В «незамкнутой тюрьме» за Уралом им были созданы, без преувеличения, шедевры пейзажной живописи, в чем-то опередившие свое время: «Лунная ночь на Косарале», «Шхуны около форта Косарал», «Пожар в степи», «Каратау с долины Апазир» и т. д. «Впечатление ослепляющего света и блеска мастер создает благодаря тончайшему ощущению тональных цветных соотношений. Иван Айвазовский, а следом за ним Архип Куинджи будут поражать и интриговать зрителей своими лунными ночами, не зная о том, что Тарас Шевченко раньше решил аналогичную задачу, идя своим путем», — отмечает известный украинский искусствовед Платон Билецкий. К этому можно добавить, что в сравнении с ними легкость и сила света у Шевченко, достигнутая минимумом технических средств, остается непревзойденной.

Еще раньше Дмитрий Антонович писал о выразительных импрессионистических эффектах у Шевченко, в частности — о передаче пучка солнечного света, который «со всей ослепительной силой разбивается» о большие плоскости или пластичные массы. Известный историк искусства несколько растерянно отмечает, что «Шевченко приближается к импрессионистам, как будто протягивает им руку через головы грядущих натуралистов, но решительного шага не делает». Однако, внимательно штудируя акварели Шевченко периода ссылки, можно смело сказать, что художник, сам того не замечая, делает даже слишком решительный шаг вперед. Вот еще одна зарисовка, сделанная Платоном Билецким, так сказать, по следам творческих путешествий Шевченко по Аральскому побережью: «Нагроможденные тысячелетиями плиты, острые шипы отточенных ветром и влагой пиков, скалы, подобные каменным стенам и башням — природой созданные руины никогда не существовавших замков и городов, пирамидальных гробниц и храмов, каменные массивы, напоминающие животных допотопного времени, спящих, но готовых проснуться — так и кажется, что будто бы неохотно поднимаются их головы… Мир загадочный и пугающий, особенно для того, кто созерцает его лицом к лицу. Мир, который несмотря на все это непреодолимо привлекает человека какой-то своей колдовской силой. Своеобразное волшебство этого мира Шевченко почувствовал и воплотил задолго до Константина Богаевского и Максимилиана Волошина, которые открыли подобное в пейзажах юго-восточного Крыма». То есть в этой экспедиционной серии Шевченко «протягивает руку» не так импрессионистам, как мастерам одухотворенного пейзажа последующих времен: Куинджи, Богаевскому, Волошину, Рериху — тем, кто владеет значительной степенью обобщения в передаче конкретного ландшафта, символизации его отдельных, узловых элементов, кто умеет передать пронзительный исторический настрой и с помощью красоты самого художественного материала, его выразительных средств стремится пробудить у зрителя красивые и добрые чувства. 
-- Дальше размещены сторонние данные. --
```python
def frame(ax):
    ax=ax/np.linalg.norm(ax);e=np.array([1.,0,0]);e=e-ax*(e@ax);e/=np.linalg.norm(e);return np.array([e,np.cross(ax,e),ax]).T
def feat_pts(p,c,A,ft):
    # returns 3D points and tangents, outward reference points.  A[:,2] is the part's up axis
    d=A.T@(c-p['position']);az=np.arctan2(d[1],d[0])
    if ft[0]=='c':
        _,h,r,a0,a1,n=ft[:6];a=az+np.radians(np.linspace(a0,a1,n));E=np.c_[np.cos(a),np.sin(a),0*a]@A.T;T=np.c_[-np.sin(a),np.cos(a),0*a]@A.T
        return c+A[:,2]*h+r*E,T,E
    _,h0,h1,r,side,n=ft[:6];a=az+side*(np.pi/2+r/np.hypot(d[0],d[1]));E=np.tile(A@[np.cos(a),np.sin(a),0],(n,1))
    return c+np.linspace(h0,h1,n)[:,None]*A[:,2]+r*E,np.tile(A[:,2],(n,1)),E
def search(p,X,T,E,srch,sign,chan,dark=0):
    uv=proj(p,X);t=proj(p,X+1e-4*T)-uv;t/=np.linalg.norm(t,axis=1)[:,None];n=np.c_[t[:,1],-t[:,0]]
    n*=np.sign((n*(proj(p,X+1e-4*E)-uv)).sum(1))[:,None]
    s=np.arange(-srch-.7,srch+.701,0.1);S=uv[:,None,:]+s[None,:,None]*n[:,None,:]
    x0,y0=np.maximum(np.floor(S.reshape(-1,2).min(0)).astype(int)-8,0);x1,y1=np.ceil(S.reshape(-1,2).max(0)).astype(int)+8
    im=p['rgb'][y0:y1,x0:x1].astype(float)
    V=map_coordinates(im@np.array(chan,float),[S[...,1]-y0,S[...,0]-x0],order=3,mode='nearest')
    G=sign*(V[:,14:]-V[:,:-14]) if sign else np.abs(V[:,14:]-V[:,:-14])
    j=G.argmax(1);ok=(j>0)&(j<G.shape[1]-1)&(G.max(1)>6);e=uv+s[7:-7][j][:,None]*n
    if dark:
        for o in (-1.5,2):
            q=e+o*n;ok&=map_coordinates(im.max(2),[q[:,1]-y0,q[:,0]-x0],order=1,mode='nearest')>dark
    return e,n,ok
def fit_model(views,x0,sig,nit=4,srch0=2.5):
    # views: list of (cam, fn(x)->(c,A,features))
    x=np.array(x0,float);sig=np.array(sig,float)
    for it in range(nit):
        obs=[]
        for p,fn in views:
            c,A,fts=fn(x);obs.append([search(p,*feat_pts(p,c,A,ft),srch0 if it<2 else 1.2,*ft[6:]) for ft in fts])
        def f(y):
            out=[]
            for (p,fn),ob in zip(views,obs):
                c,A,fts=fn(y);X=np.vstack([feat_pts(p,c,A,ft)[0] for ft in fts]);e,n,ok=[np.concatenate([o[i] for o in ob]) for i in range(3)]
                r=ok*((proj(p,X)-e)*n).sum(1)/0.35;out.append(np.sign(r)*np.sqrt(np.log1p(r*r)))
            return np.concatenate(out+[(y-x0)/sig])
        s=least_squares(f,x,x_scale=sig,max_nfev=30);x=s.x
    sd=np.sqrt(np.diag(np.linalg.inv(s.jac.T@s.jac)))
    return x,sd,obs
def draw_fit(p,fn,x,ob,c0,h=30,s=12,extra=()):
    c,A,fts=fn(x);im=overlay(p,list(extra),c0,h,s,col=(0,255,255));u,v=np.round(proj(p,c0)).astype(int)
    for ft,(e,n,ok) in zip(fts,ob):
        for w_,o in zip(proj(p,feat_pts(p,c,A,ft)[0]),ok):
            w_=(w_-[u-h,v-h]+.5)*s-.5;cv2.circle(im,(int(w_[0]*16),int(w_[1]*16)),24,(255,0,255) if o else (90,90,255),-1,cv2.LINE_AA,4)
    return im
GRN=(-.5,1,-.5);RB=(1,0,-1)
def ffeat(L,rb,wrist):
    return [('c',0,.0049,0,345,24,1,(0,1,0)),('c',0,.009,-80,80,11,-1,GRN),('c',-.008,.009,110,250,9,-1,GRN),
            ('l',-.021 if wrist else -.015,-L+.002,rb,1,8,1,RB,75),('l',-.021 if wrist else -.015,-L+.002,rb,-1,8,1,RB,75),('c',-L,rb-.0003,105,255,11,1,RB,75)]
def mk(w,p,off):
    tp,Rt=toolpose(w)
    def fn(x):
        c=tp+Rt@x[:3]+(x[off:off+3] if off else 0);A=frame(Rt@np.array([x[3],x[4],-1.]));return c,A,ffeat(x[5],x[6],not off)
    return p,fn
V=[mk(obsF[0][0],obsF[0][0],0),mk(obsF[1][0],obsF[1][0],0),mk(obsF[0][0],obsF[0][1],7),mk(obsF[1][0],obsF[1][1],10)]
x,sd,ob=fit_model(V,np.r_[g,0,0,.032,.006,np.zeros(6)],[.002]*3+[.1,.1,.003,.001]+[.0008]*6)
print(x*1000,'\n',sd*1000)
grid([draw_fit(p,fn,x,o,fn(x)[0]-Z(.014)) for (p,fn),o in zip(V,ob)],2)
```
Как художник, Шевченко в ссылке работает преимущественно акварелью, доводя до виртуозности технику владения ею, при сохранении свежести непосредственного впечатления, которое положено в основу композиции. Художник использует широкие тональные заливки, прописывая поверх нюансы освещения, состояния атмосферы мелким ритмичным мазком, придающим его листам мерцание, внутреннее свечение. Это ощущение усиливается тем, что Шевченко, моделируя пластику натурных объектов, наряду со светотеневыми переходами активно пользуется рефлексом. Таким образом достигается впечатление тонкой материальности воспроизведенного в композиции пейзажа. «Без розумного осягнення краси людині не побачити всемогутнього Бога у найдрібнішому листочку найменшої рослини. Ботаніці й зоології необхідний захват, а інакше ботаніка і зоологія будуть мертвим трупом поміж людьми», — как эти слова Тараса Шевченко актуальны сегодня! Насколько они созвучны современным этическим и эстетическим исканиям. «А захват цей здобувається лише глибоким розумінням краси, нескінченності, симетрії та гармонії у природі». Это фрагмент из письма Брониславу Залесскому. Какие темы для общения были между друзьями, как они далеки от всей вульгарщины, которая ныне приписывается Шевченко! « О, як би мені хотілося тепер поговорити з тобою про «Космос» (Гумбольдта) і послухати, як ти читаєш пісні Вайдейлоти».

Т. ШЕВЧЕНКО. РАСПЯТИЕ. СЕПИЯ

В Аральской экспедиции и позже в Новопетровском укреплении из-под кисти Шевченко выходит и целый ряд жанровых работ, отличающихся точностью этнографических наблюдений, лаконизмом композиции, сюжетными обобщениями. Философское звучание приобретают две отдельных серии произведений — «Сюїта самотності» и «Притча про блудного сина».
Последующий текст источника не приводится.